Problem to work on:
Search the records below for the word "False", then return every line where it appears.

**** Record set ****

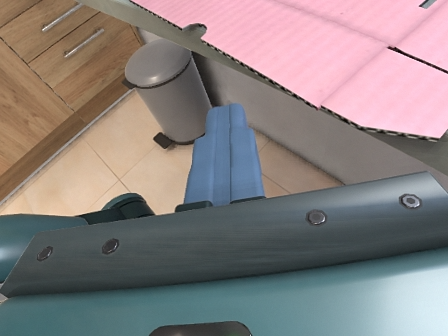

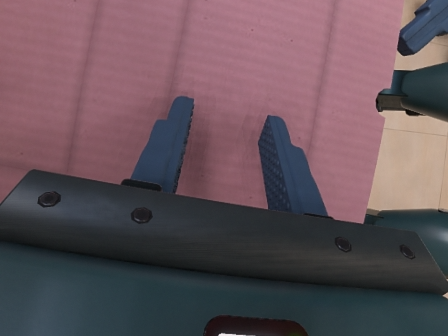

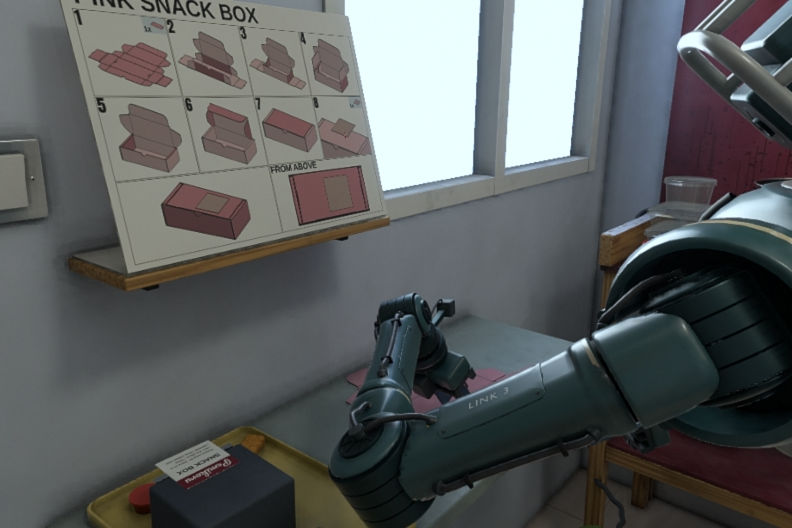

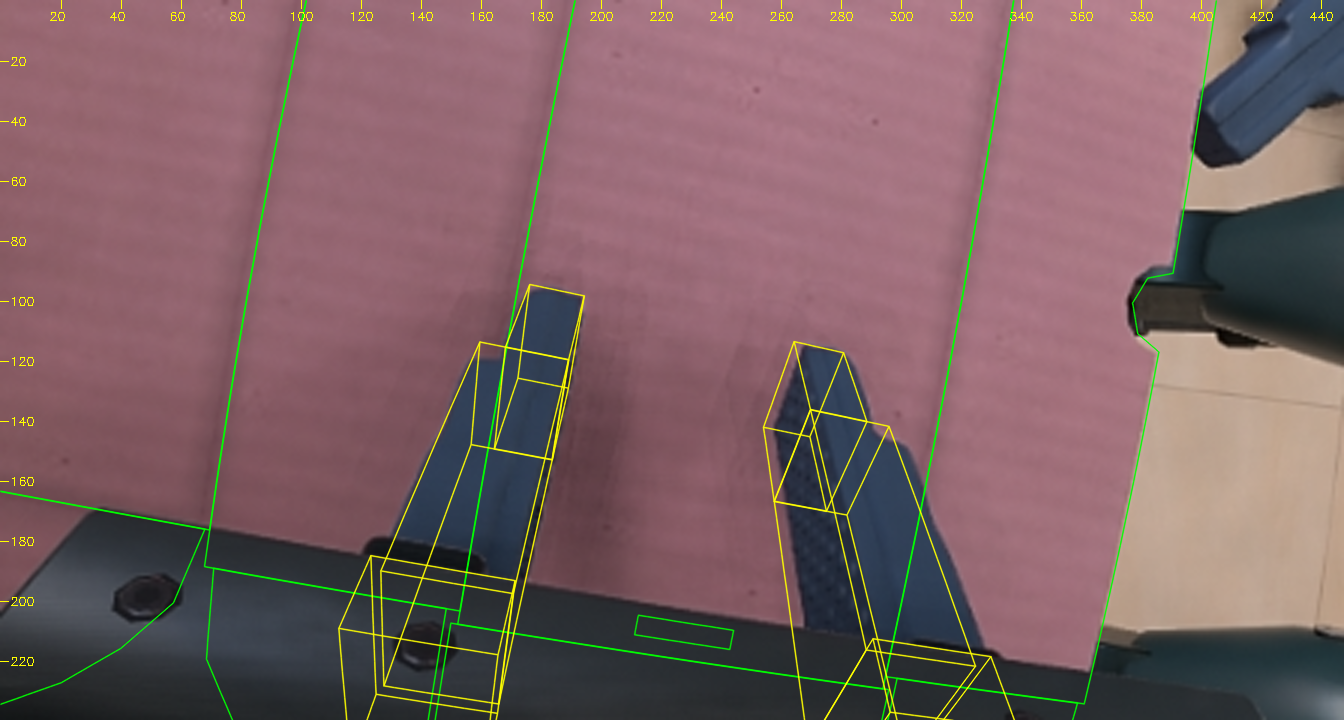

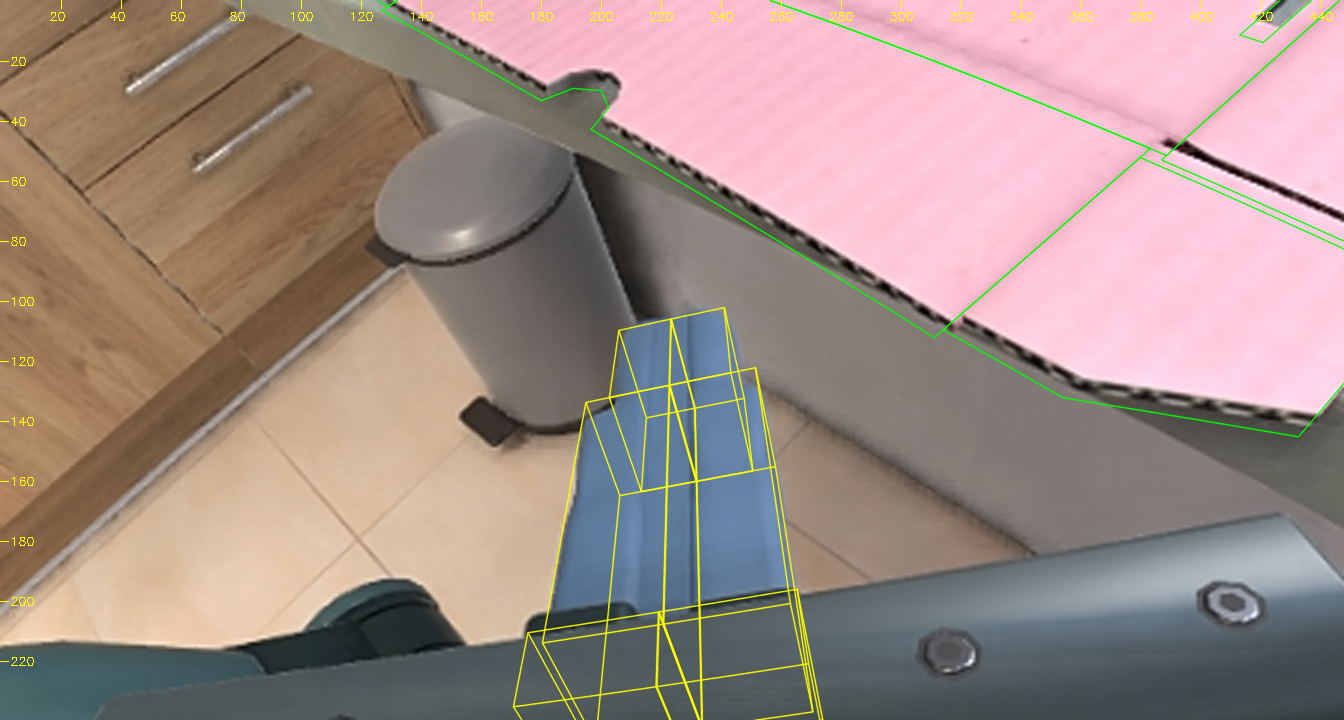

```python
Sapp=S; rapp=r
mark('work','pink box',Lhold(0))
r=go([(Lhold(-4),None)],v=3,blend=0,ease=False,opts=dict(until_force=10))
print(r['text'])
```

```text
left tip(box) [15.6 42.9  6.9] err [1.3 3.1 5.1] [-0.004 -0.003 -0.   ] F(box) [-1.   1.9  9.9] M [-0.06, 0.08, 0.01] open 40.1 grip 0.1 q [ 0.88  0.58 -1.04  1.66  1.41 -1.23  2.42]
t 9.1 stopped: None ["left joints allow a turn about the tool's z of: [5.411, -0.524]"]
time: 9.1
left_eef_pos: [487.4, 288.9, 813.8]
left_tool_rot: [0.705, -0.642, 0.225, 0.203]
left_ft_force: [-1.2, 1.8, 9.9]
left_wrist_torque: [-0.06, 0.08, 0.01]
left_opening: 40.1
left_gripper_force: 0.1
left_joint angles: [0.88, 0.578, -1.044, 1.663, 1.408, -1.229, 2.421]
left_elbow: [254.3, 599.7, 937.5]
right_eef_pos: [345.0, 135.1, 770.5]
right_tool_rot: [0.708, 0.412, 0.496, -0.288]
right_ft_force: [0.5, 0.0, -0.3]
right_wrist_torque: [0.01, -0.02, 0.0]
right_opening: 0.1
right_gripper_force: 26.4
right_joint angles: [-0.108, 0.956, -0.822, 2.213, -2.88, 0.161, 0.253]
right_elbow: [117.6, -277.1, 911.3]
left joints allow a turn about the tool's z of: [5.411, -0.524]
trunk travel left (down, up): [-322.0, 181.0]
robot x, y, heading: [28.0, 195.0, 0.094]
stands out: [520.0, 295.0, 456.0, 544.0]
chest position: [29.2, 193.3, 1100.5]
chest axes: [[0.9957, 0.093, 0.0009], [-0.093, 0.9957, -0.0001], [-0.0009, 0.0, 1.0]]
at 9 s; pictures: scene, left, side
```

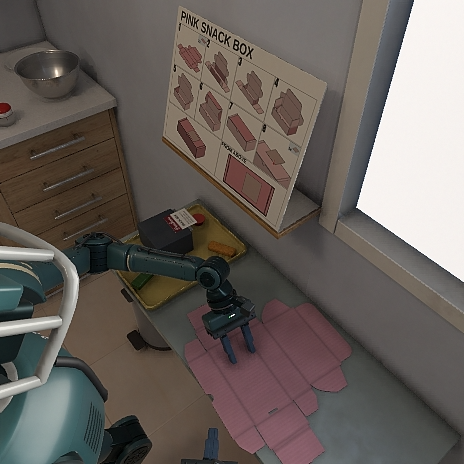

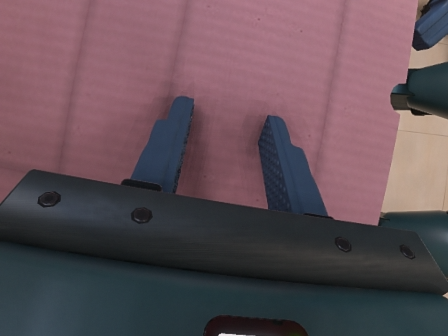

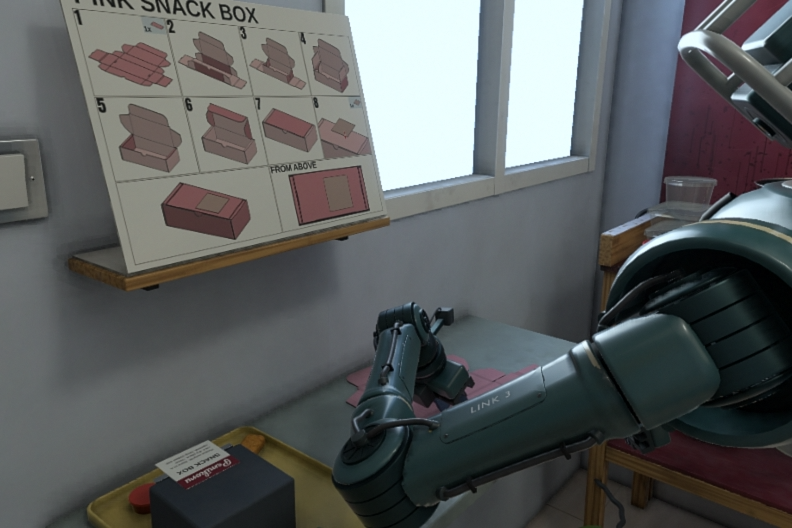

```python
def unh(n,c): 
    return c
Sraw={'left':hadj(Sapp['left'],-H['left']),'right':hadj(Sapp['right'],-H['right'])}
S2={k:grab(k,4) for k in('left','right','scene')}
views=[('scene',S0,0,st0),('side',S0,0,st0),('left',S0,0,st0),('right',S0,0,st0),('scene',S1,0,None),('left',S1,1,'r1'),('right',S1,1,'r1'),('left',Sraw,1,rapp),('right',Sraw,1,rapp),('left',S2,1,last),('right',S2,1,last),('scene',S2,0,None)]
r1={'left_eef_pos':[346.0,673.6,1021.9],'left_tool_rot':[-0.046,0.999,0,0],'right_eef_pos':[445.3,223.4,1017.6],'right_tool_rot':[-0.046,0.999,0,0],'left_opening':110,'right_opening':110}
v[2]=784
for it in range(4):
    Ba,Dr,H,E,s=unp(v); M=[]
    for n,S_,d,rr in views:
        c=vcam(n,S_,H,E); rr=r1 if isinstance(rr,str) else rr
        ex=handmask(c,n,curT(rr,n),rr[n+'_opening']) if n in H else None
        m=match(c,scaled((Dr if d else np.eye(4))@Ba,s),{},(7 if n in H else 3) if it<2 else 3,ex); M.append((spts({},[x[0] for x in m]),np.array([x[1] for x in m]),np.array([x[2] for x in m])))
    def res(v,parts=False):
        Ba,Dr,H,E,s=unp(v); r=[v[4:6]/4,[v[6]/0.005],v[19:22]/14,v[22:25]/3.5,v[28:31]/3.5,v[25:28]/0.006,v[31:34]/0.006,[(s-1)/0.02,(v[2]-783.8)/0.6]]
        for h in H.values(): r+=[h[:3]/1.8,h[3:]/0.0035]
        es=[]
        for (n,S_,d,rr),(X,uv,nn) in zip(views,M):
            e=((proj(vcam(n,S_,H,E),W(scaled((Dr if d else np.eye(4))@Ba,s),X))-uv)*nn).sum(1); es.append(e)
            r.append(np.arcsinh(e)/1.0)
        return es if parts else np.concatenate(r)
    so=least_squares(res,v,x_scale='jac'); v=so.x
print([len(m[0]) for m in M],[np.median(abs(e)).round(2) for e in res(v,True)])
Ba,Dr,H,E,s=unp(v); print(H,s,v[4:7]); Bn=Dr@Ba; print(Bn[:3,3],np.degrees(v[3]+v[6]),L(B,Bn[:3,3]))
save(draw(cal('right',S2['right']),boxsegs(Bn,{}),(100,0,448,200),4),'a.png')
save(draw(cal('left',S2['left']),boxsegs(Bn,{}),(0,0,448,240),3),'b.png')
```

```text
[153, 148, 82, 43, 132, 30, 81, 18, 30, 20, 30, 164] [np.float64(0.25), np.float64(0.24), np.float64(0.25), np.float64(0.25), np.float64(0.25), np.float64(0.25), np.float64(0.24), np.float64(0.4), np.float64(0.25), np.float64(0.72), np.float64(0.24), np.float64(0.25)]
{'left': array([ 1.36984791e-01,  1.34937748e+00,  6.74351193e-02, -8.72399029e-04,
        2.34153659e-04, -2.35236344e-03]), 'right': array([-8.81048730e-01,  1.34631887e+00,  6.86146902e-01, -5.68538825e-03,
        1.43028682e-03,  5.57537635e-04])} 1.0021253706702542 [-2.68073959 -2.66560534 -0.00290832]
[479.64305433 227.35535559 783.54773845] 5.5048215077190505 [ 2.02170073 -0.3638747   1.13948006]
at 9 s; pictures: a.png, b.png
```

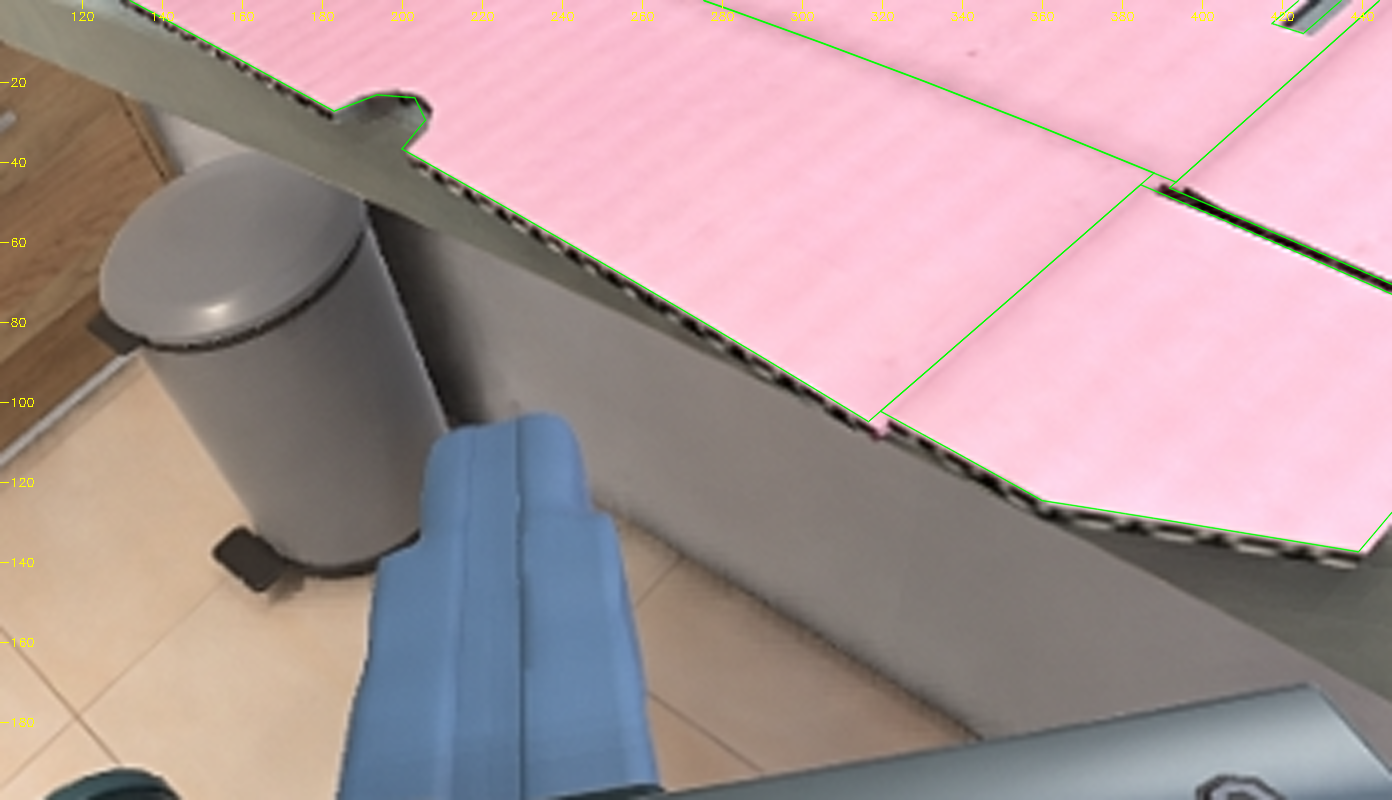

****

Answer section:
r=go([(Lhold(-4),None)],v=3,blend=0,ease=False,opts=dict(until_force=10))
    def res(v,parts=False):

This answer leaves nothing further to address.